Of course, Ireland in 1922 is not the same as 21st-century Scotland, but the former “is an interesting test case”. The war of independence and partition left Ireland a largely homogenous independent nation dominated by the Catholic Church. “But when you look at it at all sorts of levels the continuity stands out as strongly as the change,” says O’Toole, adducing the increase in Irish emigration to Britain after independence. Ireland “remained effectively part of the United Kingdom economy” until 1960.

The most striking continuity of all was language. “The single biggest aim of the Irish revolution was linguistic change,” says O’Toole. “If you had said to [Irish revolutionary and 1916 Rising leader] Patrick Pearse that you’ll have this revolution and Ireland will still be speaking English in 2015 he would have probably said “in that case it’s not worth it. Why would you kill anybody for that?”

The question of what independence is for became an increasingly central part of the referendum campaign. For O’Toole, the only valid reason for starting a new country is to build “a new kind of country” that can better tackle inequality.

“The issue is: does independence help you or hinder you in the achievement of certain types of transformative goals? Are you actually going to be able to use the tools of independence to forward that kind of agenda? If you’re not, it’s really not worth it. It is an enormous amount of collective energy that goes into [independence] and it’s an enormous distraction from things that you might just be better off getting on with.”

Until the financial crisis, the SNP pitch was a curious mix of social democracy and neo-liberal economics, epitomised by Alex Salmond’s appeal for Scots to join the “arc of prosperity” from Iceland to Ireland.
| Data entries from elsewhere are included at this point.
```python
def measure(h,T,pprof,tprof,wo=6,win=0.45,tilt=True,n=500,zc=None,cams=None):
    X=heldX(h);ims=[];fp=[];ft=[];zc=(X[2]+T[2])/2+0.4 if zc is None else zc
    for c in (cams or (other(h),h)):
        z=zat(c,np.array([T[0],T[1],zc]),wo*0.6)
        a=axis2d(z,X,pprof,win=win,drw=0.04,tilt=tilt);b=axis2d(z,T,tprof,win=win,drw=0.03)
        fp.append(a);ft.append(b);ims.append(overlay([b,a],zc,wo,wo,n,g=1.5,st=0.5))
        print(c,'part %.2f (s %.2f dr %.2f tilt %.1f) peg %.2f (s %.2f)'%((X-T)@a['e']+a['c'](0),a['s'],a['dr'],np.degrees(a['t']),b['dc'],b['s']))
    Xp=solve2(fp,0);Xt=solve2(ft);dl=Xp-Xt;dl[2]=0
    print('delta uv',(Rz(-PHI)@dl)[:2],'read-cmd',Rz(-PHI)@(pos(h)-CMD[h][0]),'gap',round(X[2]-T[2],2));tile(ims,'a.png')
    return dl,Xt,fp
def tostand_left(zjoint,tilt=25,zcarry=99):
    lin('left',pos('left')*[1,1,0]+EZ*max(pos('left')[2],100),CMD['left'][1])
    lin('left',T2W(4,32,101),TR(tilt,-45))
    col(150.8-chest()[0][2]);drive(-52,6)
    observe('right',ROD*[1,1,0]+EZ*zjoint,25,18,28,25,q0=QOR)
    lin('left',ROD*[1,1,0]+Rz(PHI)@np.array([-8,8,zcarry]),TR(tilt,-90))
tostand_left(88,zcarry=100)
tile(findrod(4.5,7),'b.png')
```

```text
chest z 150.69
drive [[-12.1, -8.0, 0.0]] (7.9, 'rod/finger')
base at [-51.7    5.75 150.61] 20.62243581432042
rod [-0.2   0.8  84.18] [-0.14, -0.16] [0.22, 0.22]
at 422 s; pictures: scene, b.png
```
The slaying of Ireland’s Celtic Tiger was a blessing in disguise for Scottish nationalists, says O’Toole.

“I think Ireland has done Scotland a great favour by collapsing,” he says. “It burst that bubble. All that rhetoric around the Celtic Tiger is usefully gone. It is really important that you know in advance that that was all rubbish, that the tasks are much more serious and long-term and that corporation tax isn’t just some sort of pixie dust that you can sprinkle over everything and it will be fine.”

SCOTLAND, says O’Toole, is much better placed than Ireland was to avoid the pitfalls that can follow independence, such as a focus on nationalism rather than the ability to better determine policy goals.

“That’s where Scotland’s great strength is. It’s coming to this question at a time when a great deal of the stupidity is gone and therefore you can take a decision on independence in a way that allows you to avoid having to learn the hard way what those stupidities were.

“I think Ireland wasn’t that fortunate. It had to go through this very painful process of learning what’s wrong with the monolithic identity, what’s wrong with defining yourself in opposition to somebody else.”

Identity is often cast as either/or. Scottish or British. Irish or English. The 21st-century reality is that relationships across these islands are both/and.

“Scotland will always be British. You can’t ever not be what you have been. It is part of your DNA. You can’t extract it. It is about being something else as well. What that is, that is where the excitement lies.”

Scotland’s constitutional tumult has not gone unnoticed in Ireland, particularly in the north. “Scottish independence would leave Northern Ireland in a very anomalous position,” says O’Toole. “Particularly if you put Scottish independence in the mix with potential English withdrawal from the EU. This is big stuff for Ireland.”

But the future for Ireland, as it is for Scotland, is the kind of open, capacious versions of identity performed on the streets of Dublin last month.

“If we are ever going to have a long-term solution on these islands it does involve the Irish majority accepting its Britishness, not in a way that diminished or undermines its Irishness. This place has been intertwined for centuries. We can’t undo that and why should we?”